In July, the Hillsborough County School Board learned that the district was spending down its reserves. The account was well over the legal threshold but shrinking at a speed that alarmed bond rating firms, which affects the district’s ability to borrow. [iStockphoto.com photo illustration] 
In July, the Hillsborough County School Board learned that the district was spending down its reserves.

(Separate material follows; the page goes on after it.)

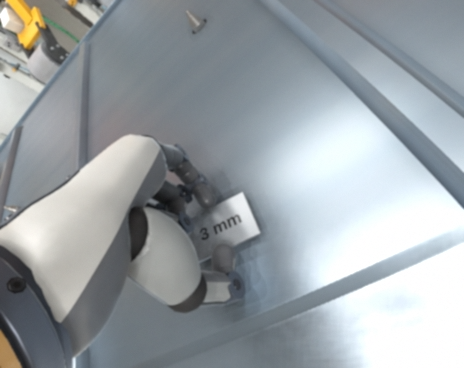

The account was well over the legal threshold but shrinking at a speed that alarmed bond rating firms, which affects the district’s ability to borrow. [iStockphoto.com photo illustration] 
Published Nov. 4, 2015

TAMPA — Hillsborough County School Board members called Tuesday for a top-of-the-line efficiency study to correct runaway spending that, if unchecked, would threaten the district's credit.

Board members made it clear at a workshop that they trust superintendent Jeff Eakins and don't want anyone to think the district is in a crisis.

But after years of questions under the leadership of MaryEllen Elia and a July surprise that the reserve fund was being depleted, members want a holistic look at spending.

"Coming from the business sector, I am astonished at some of the things that I see," said board member Cindy Stuart. "With all the planning we have done, this is a natural next step."

No price was given, but Texas consultant Greg Gibson compared the effort to one in Clark County, Nev. His firm's study there cost $900,000 but turned up savings of $17 million from just one recommendation, he said. Gibson did a more limited study for Hillsborough in 2002.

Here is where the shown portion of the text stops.